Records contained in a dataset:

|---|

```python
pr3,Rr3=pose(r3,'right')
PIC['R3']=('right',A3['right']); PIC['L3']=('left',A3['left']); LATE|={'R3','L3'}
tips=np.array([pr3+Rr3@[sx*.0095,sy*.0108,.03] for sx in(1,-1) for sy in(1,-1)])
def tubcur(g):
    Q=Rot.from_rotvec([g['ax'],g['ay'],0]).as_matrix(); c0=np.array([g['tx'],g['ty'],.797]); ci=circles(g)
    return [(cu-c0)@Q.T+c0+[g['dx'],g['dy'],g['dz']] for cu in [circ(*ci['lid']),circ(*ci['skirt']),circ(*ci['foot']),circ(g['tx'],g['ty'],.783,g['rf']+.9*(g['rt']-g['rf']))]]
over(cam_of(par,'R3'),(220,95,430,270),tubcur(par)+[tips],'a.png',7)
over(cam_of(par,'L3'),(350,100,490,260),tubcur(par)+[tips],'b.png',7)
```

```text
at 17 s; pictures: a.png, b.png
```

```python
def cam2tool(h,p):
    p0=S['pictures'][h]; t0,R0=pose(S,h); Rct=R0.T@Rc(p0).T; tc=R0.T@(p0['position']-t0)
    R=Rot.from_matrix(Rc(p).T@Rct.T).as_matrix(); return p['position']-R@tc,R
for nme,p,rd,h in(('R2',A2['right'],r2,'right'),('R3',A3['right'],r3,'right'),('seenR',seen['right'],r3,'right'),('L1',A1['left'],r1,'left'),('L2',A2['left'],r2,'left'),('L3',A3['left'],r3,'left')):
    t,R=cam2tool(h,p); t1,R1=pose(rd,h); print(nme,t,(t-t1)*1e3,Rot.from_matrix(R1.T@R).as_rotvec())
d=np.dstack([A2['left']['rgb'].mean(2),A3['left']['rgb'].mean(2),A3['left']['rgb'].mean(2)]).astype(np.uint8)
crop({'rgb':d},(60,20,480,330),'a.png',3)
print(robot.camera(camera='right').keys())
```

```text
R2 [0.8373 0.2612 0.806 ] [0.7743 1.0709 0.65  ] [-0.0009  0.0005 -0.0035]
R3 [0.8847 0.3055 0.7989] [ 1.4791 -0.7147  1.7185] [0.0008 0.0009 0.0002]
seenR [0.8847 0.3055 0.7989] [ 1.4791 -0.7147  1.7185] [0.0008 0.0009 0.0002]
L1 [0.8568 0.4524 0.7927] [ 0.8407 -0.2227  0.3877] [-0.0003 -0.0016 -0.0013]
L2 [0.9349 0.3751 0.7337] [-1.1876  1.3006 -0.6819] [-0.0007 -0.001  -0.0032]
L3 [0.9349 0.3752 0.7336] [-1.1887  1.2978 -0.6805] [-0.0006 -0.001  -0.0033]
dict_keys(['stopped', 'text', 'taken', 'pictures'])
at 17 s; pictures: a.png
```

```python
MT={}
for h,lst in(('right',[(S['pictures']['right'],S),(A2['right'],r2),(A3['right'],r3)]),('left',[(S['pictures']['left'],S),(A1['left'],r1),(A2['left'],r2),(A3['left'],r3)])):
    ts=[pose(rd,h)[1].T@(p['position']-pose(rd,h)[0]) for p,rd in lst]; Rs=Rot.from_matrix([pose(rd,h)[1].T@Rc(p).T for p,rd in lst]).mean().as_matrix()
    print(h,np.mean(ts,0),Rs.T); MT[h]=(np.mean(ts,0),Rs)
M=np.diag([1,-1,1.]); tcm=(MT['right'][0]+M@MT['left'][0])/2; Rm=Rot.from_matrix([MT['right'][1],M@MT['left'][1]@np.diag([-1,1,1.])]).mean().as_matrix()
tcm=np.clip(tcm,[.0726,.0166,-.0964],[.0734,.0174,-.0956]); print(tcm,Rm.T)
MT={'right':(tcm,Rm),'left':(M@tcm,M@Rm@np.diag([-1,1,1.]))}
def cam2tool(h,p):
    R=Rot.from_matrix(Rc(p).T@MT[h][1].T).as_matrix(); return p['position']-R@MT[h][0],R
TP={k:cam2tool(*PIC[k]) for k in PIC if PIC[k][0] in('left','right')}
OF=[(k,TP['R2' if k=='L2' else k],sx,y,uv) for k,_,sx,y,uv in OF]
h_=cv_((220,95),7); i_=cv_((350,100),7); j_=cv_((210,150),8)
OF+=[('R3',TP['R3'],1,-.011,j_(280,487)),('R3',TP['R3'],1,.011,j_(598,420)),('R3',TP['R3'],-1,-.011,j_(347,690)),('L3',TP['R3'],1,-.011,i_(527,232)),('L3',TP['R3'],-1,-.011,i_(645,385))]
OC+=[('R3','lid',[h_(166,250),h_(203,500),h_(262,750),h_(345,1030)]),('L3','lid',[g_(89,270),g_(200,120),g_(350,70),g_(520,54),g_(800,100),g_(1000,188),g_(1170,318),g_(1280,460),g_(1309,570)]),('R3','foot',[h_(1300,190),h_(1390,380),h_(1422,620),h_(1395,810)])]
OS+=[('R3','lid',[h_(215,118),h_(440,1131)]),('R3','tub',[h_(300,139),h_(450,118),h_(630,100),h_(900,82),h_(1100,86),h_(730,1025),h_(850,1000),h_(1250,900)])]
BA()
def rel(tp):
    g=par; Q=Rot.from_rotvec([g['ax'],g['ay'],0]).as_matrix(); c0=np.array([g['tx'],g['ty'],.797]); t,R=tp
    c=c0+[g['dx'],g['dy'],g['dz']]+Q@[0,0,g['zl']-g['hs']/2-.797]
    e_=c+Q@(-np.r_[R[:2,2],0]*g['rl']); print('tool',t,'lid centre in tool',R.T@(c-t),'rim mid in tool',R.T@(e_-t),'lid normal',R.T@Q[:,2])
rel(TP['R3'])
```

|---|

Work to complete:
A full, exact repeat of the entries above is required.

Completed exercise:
```python
pr3,Rr3=pose(r3,'right')
PIC['R3']=('right',A3['right']); PIC['L3']=('left',A3['left']); LATE|={'R3','L3'}
tips=np.array([pr3+Rr3@[sx*.0095,sy*.0108,.03] for sx in(1,-1) for sy in(1,-1)])
def tubcur(g):
    Q=Rot.from_rotvec([g['ax'],g['ay'],0]).as_matrix(); c0=np.array([g['tx'],g['ty'],.797]); ci=circles(g)
    return [(cu-c0)@Q.T+c0+[g['dx'],g['dy'],g['dz']] for cu in [circ(*ci['lid']),circ(*ci['skirt']),circ(*ci['foot']),circ(g['tx'],g['ty'],.783,g['rf']+.9*(g['rt']-g['rf']))]]
over(cam_of(par,'R3'),(220,95,430,270),tubcur(par)+[tips],'a.png',7)
over(cam_of(par,'L3'),(350,100,490,260),tubcur(par)+[tips],'b.png',7)
```

```text
at 17 s; pictures: a.png, b.png
```

```python
def cam2tool(h,p):
    p0=S['pictures'][h]; t0,R0=pose(S,h); Rct=R0.T@Rc(p0).T; tc=R0.T@(p0['position']-t0)
    R=Rot.from_matrix(Rc(p).T@Rct.T).as_matrix(); return p['position']-R@tc,R
for nme,p,rd,h in(('R2',A2['right'],r2,'right'),('R3',A3['right'],r3,'right'),('seenR',seen['right'],r3,'right'),('L1',A1['left'],r1,'left'),('L2',A2['left'],r2,'left'),('L3',A3['left'],r3,'left')):
    t,R=cam2tool(h,p); t1,R1=pose(rd,h); print(nme,t,(t-t1)*1e3,Rot.from_matrix(R1.T@R).as_rotvec())
d=np.dstack([A2['left']['rgb'].mean(2),A3['left']['rgb'].mean(2),A3['left']['rgb'].mean(2)]).astype(np.uint8)
crop({'rgb':d},(60,20,480,330),'a.png',3)
print(robot.camera(camera='right').keys())
```

```text
R2 [0.8373 0.2612 0.806 ] [0.7743 1.0709 0.65  ] [-0.0009  0.0005 -0.0035]
R3 [0.8847 0.3055 0.7989] [ 1.4791 -0.7147  1.7185] [0.0008 0.0009 0.0002]
seenR [0.8847 0.3055 0.7989] [ 1.4791 -0.7147  1.7185] [0.0008 0.0009 0.0002]
L1 [0.8568 0.4524 0.7927] [ 0.8407 -0.2227  0.3877] [-0.0003 -0.0016 -0.0013]
L2 [0.9349 0.3751 0.7337] [-1.1876  1.3006 -0.6819] [-0.0007 -0.001  -0.0032]
L3 [0.9349 0.3752 0.7336] [-1.1887  1.2978 -0.6805] [-0.0006 -0.001  -0.0033]
dict_keys(['stopped', 'text', 'taken', 'pictures'])
at 17 s; pictures: a.png
```

```python
MT={}
for h,lst in(('right',[(S['pictures']['right'],S),(A2['right'],r2),(A3['right'],r3)]),('left',[(S['pictures']['left'],S),(A1['left'],r1),(A2['left'],r2),(A3['left'],r3)])):
    ts=[pose(rd,h)[1].T@(p['position']-pose(rd,h)[0]) for p,rd in lst]; Rs=Rot.from_matrix([pose(rd,h)[1].T@Rc(p).T for p,rd in lst]).mean().as_matrix()
    print(h,np.mean(ts,0),Rs.T); MT[h]=(np.mean(ts,0),Rs)
M=np.diag([1,-1,1.]); tcm=(MT['right'][0]+M@MT['left'][0])/2; Rm=Rot.from_matrix([MT['right'][1],M@MT['left'][1]@np.diag([-1,1,1.])]).mean().as_matrix()
tcm=np.clip(tcm,[.0726,.0166,-.0964],[.0734,.0174,-.0956]); print(tcm,Rm.T)
MT={'right':(tcm,Rm),'left':(M@tcm,M@Rm@np.diag([-1,1,1.]))}
def cam2tool(h,p):
    R=Rot.from_matrix(Rc(p).T@MT[h][1].T).as_matrix(); return p['position']-R@MT[h][0],R
TP={k:cam2tool(*PIC[k]) for k in PIC if PIC[k][0] in('left','right')}
OF=[(k,TP['R2' if k=='L2' else k],sx,y,uv) for k,_,sx,y,uv in OF]
h_=cv_((220,95),7); i_=cv_((350,100),7); j_=cv_((210,150),8)
OF+=[('R3',TP['R3'],1,-.011,j_(280,487)),('R3',TP['R3'],1,.011,j_(598,420)),('R3',TP['R3'],-1,-.011,j_(347,690)),('L3',TP['R3'],1,-.011,i_(527,232)),('L3',TP['R3'],-1,-.011,i_(645,385))]
OC+=[('R3','lid',[h_(166,250),h_(203,500),h_(262,750),h_(345,1030)]),('L3','lid',[g_(89,270),g_(200,120),g_(350,70),g_(520,54),g_(800,100),g_(1000,188),g_(1170,318),g_(1280,460),g_(1309,570)]),('R3','foot',[h_(1300,190),h_(1390,380),h_(1422,620),h_(1395,810)])]
OS+=[('R3','lid',[h_(215,118),h_(440,1131)]),('R3','tub',[h_(300,139),h_(450,118),h_(630,100),h_(900,82),h_(1100,86),h_(730,1025),h_(850,1000),h_(1250,900)])]
BA()
def rel(tp):
    g=par; Q=Rot.from_rotvec([g['ax'],g['ay'],0]).as_matrix(); c0=np.array([g['tx'],g['ty'],.797]); t,R=tp
    c=c0+[g['dx'],g['dy'],g['dz']]+Q@[0,0,g['zl']-g['hs']/2-.797]
    e_=c+Q@(-np.r_[R[:2,2],0]*g['rl']); print('tool',t,'lid centre in tool',R.T@(c-t),'rim mid in tool',R.T@(e_-t),'lid normal',R.T@Q[:,2])
rel(TP['R3'])
```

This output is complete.